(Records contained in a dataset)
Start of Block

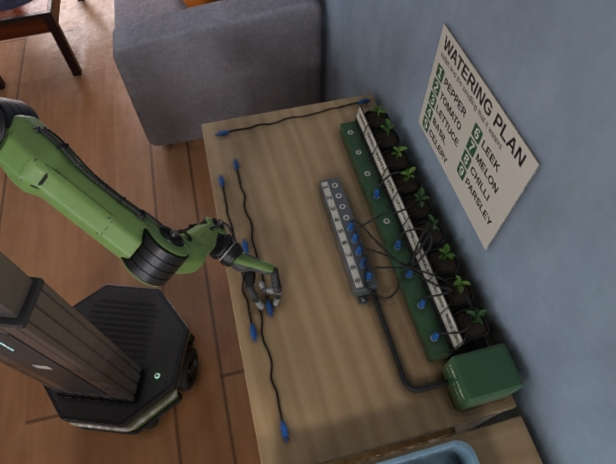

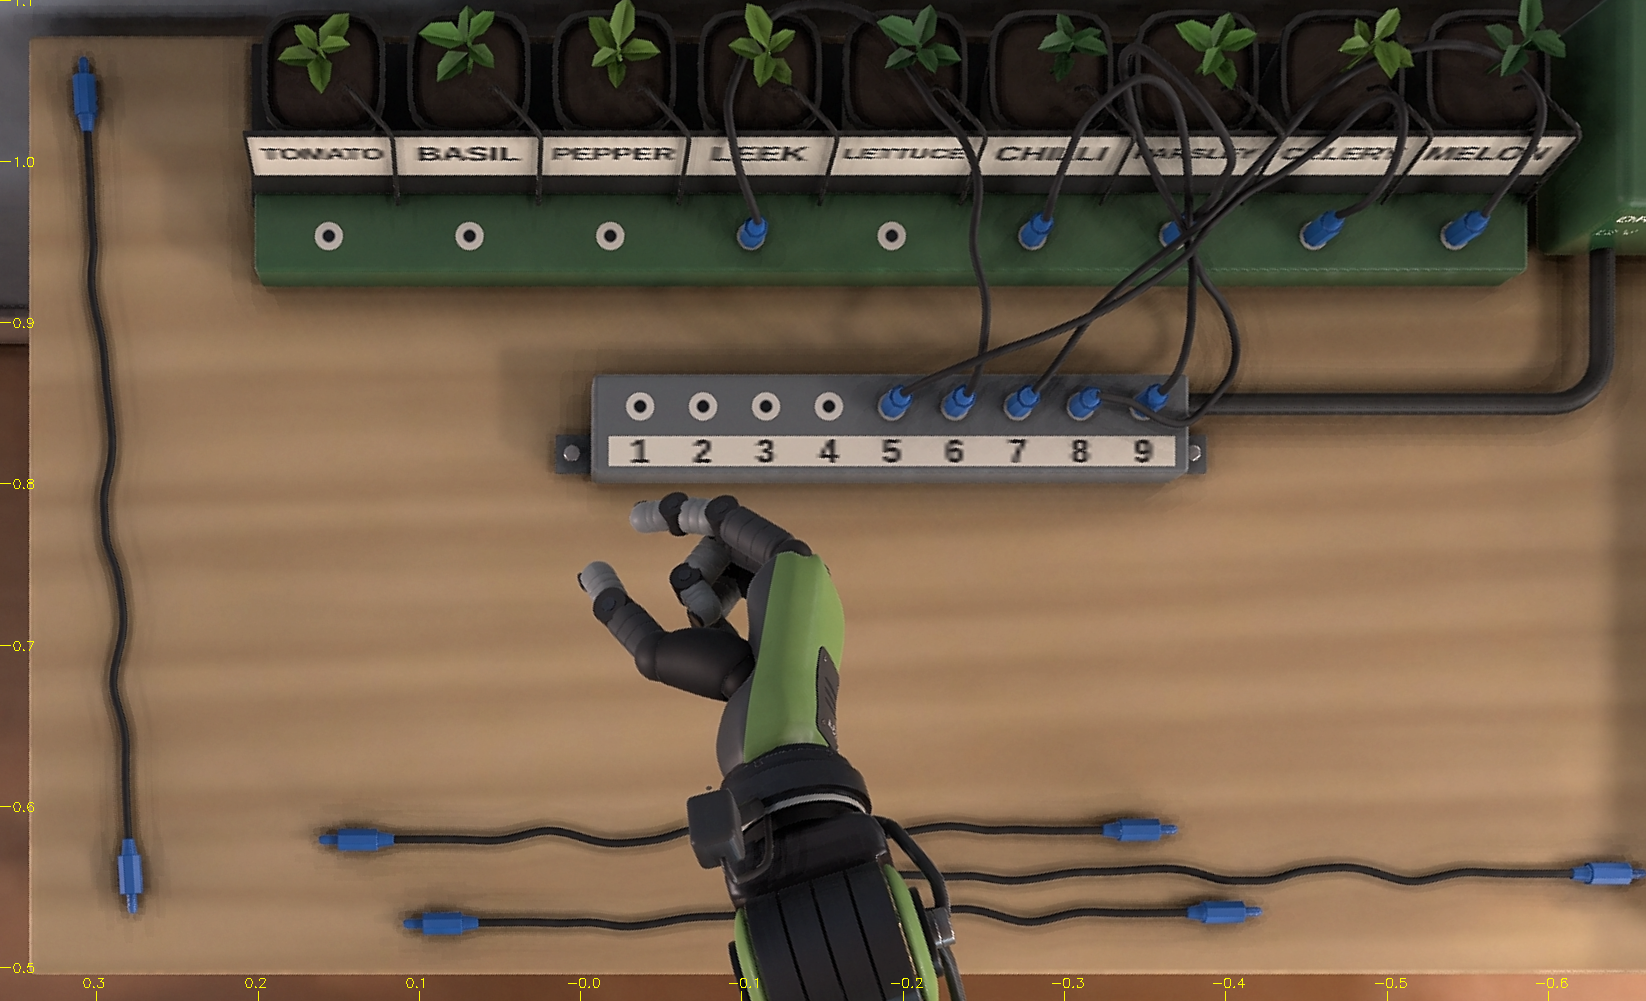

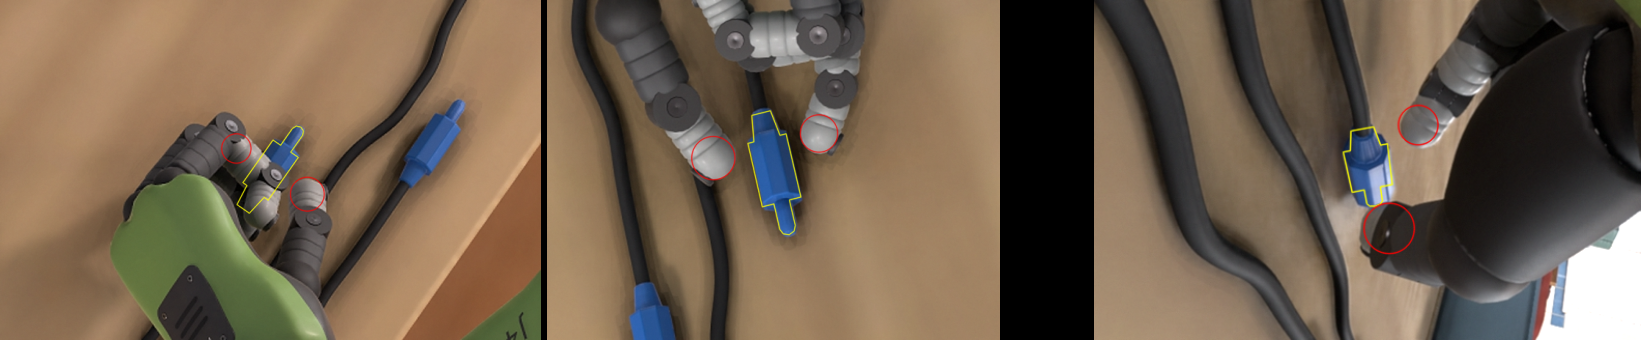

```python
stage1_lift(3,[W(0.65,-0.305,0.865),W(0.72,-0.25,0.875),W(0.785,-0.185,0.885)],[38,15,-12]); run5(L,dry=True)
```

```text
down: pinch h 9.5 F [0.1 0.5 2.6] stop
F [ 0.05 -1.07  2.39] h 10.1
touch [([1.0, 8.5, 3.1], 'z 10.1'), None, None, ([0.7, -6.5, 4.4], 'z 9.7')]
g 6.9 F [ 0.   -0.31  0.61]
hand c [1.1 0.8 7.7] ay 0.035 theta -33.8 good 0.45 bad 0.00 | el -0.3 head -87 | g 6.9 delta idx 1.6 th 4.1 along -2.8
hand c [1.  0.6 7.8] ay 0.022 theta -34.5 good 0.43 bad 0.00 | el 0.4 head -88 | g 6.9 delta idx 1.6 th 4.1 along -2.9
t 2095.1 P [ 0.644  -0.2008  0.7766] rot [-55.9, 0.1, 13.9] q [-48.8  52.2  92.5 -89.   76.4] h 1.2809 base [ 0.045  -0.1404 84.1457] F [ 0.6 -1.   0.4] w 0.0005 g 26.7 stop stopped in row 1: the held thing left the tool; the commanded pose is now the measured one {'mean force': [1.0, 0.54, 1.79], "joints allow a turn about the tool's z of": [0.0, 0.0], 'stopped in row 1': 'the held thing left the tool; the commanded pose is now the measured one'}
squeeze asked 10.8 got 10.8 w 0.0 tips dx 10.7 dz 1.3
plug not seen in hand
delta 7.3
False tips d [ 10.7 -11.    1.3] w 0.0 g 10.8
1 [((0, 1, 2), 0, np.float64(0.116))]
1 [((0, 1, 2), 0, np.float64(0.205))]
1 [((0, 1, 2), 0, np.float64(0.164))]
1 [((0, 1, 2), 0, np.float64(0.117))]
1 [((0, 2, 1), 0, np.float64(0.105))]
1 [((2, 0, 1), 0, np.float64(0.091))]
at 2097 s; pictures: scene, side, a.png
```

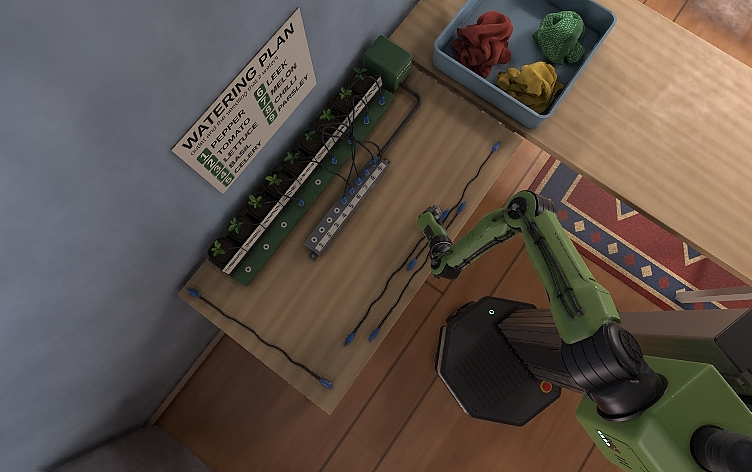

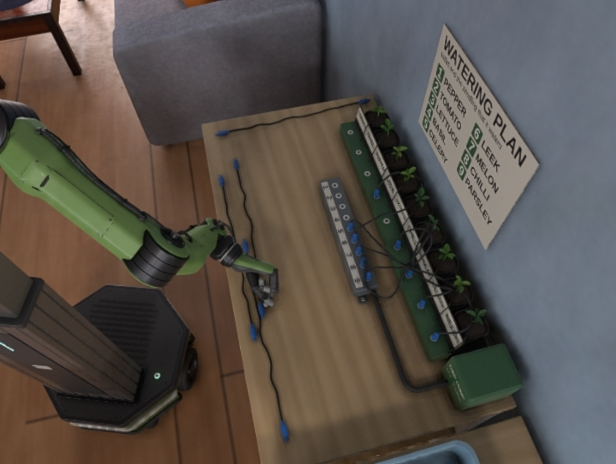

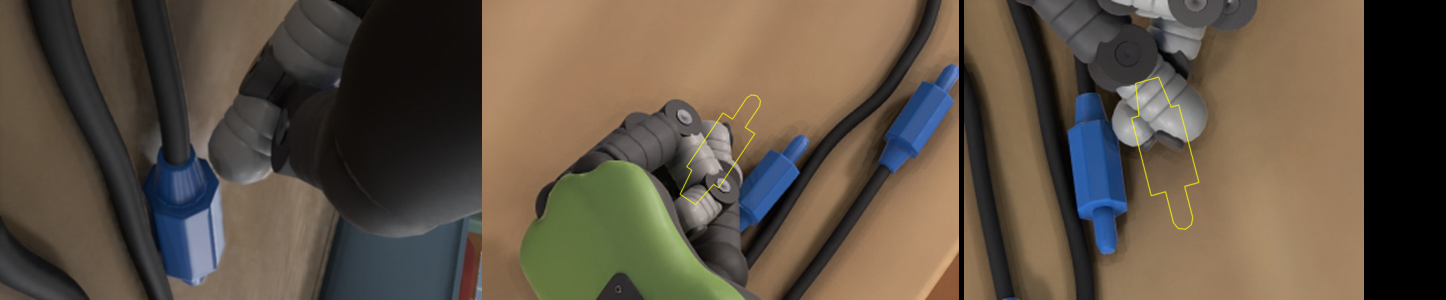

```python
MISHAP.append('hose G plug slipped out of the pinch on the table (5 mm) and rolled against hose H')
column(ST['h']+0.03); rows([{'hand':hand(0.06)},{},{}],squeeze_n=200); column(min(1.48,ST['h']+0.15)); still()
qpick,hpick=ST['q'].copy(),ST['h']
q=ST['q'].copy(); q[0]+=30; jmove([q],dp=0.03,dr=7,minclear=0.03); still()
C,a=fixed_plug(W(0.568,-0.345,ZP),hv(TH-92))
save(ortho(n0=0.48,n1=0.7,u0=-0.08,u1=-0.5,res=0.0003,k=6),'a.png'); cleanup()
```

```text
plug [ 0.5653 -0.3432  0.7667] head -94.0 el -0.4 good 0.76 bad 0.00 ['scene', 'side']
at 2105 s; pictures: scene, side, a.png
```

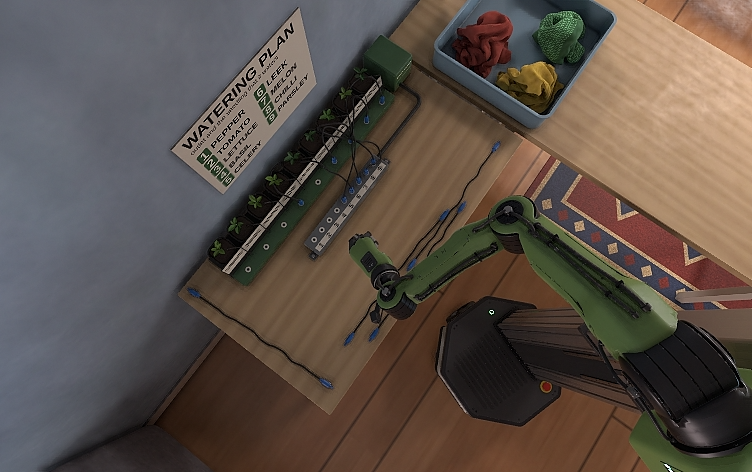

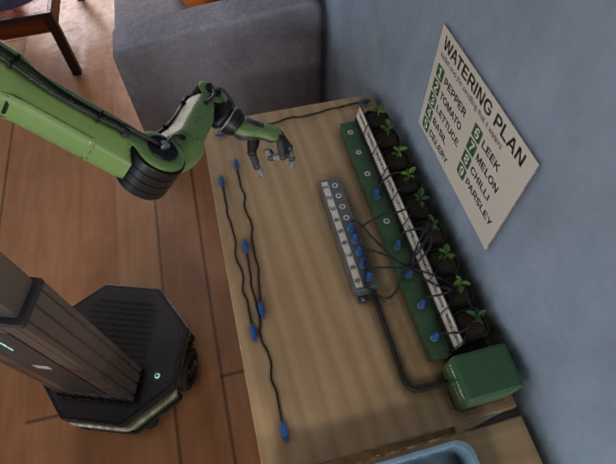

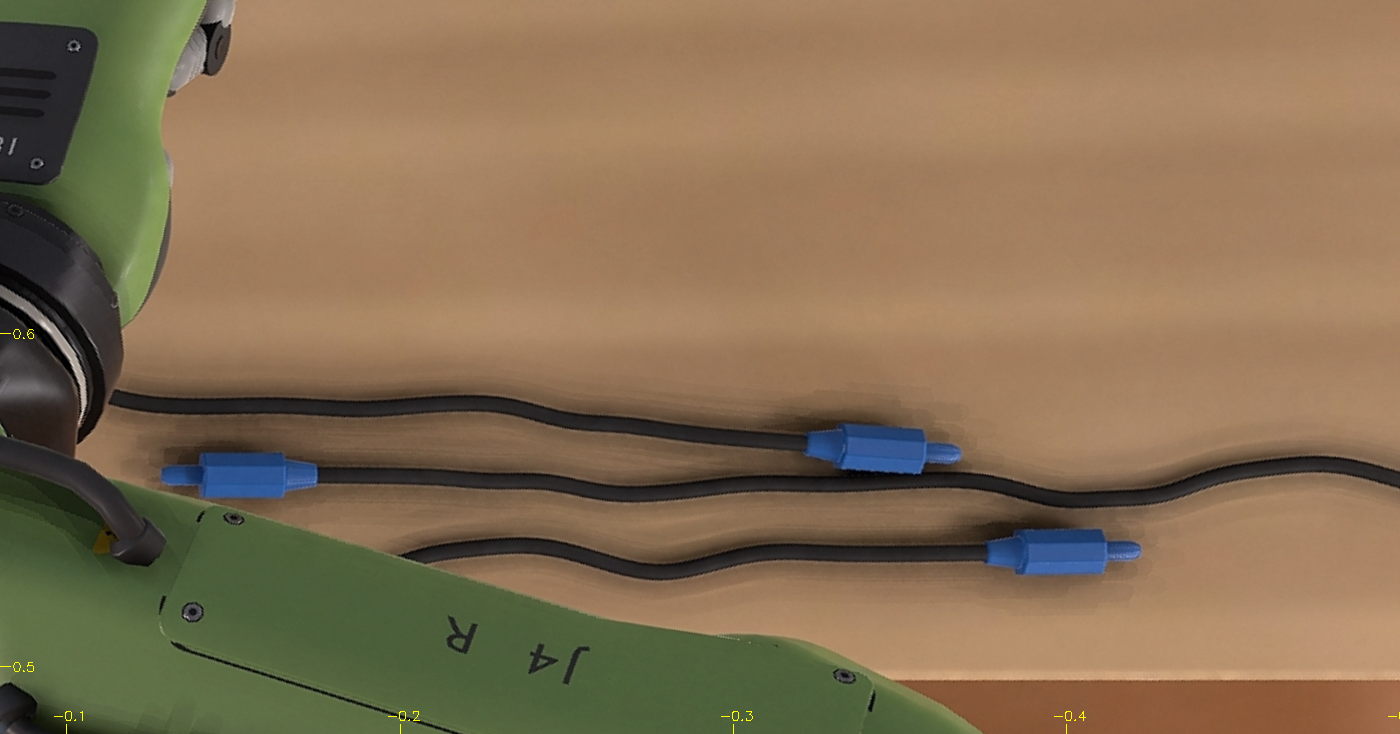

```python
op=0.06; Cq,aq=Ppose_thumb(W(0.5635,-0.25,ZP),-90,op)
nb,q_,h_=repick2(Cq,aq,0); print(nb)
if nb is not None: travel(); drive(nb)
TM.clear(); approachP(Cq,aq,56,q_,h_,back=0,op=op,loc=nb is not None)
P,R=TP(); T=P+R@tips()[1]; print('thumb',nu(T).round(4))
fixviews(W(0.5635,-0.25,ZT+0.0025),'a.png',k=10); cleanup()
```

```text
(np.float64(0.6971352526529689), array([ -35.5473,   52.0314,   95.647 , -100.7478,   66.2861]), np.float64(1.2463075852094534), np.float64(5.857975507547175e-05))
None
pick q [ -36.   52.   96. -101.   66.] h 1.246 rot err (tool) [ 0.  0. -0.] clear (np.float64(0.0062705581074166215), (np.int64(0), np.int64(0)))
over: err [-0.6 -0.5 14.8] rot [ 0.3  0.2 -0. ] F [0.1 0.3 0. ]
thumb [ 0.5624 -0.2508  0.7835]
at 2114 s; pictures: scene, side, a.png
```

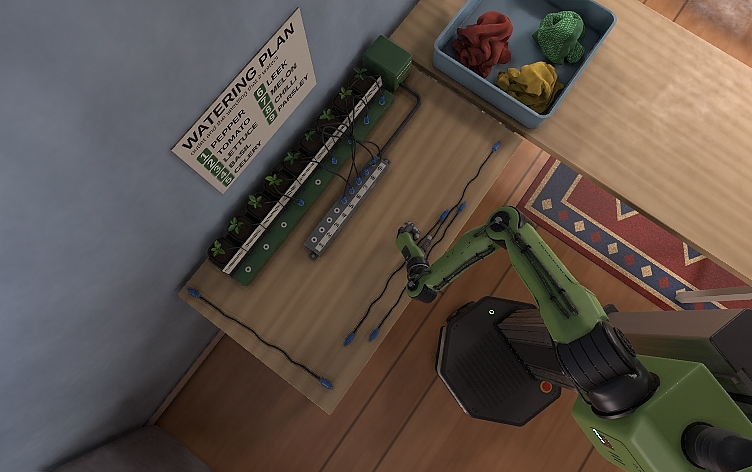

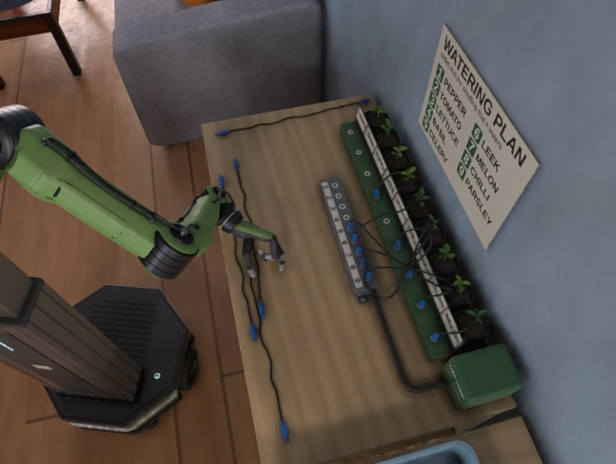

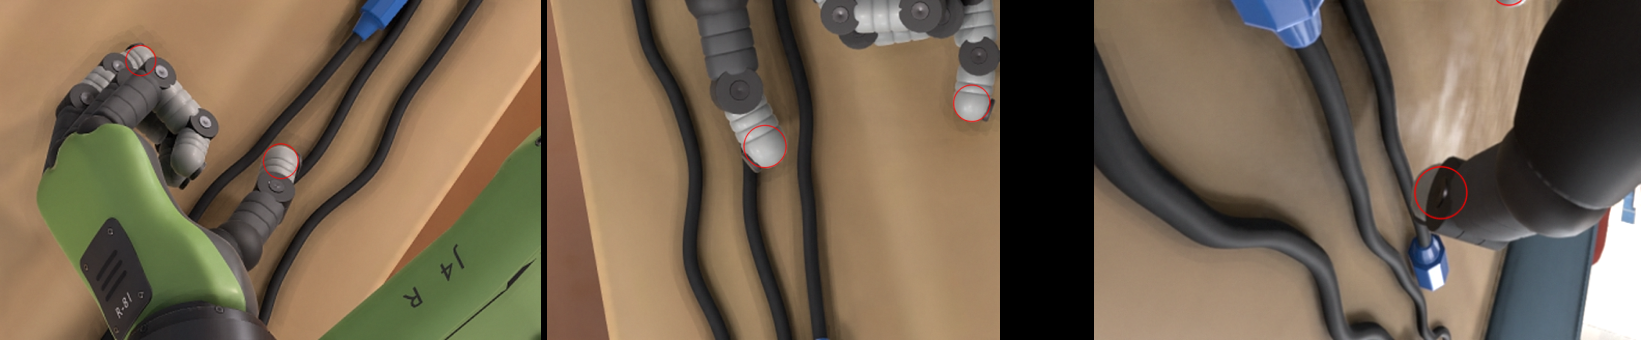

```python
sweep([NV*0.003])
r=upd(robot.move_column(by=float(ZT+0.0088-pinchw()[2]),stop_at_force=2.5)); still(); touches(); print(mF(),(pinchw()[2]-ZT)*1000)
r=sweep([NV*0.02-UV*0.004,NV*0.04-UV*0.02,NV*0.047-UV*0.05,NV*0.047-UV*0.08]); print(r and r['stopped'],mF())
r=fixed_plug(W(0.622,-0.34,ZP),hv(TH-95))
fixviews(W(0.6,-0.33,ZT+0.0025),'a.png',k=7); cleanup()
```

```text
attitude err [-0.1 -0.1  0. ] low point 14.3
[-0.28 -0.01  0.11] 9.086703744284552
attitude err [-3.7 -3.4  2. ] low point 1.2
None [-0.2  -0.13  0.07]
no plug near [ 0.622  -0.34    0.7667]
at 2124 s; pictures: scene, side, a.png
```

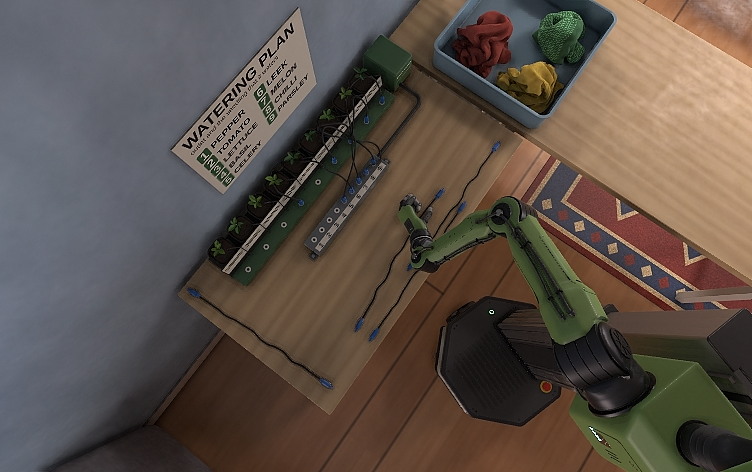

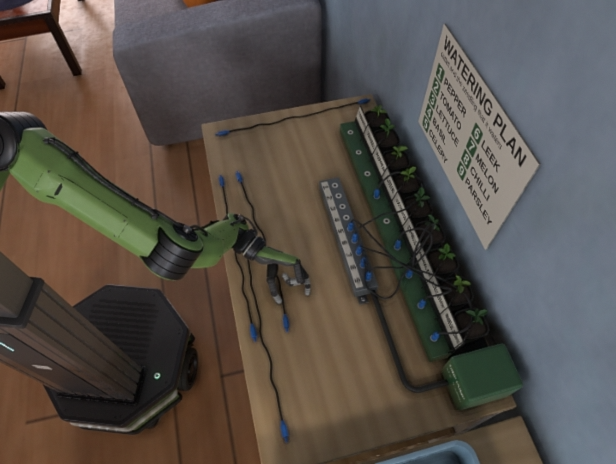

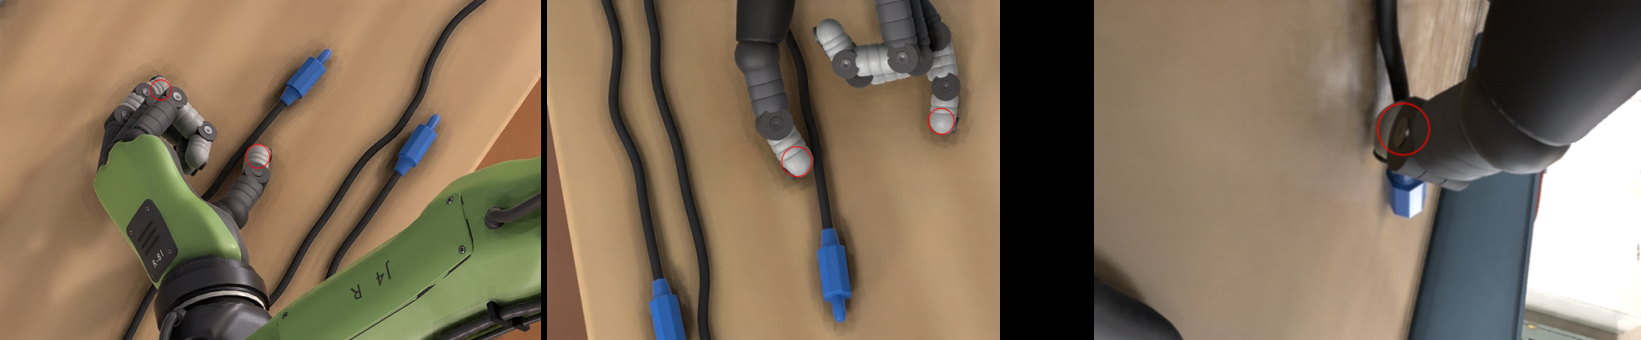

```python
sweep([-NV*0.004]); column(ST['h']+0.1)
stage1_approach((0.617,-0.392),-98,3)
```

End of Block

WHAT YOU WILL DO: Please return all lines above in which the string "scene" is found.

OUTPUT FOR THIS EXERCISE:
at 2097 s; pictures: scene, side, a.png
plug [ 0.5653 -0.3432  0.7667] head -94.0 el -0.4 good 0.76 bad 0.00 ['scene', 'side']
at 2105 s; pictures: scene, side, a.png
at 2114 s; pictures: scene, side, a.png
at 2124 s; pictures: scene, side, a.png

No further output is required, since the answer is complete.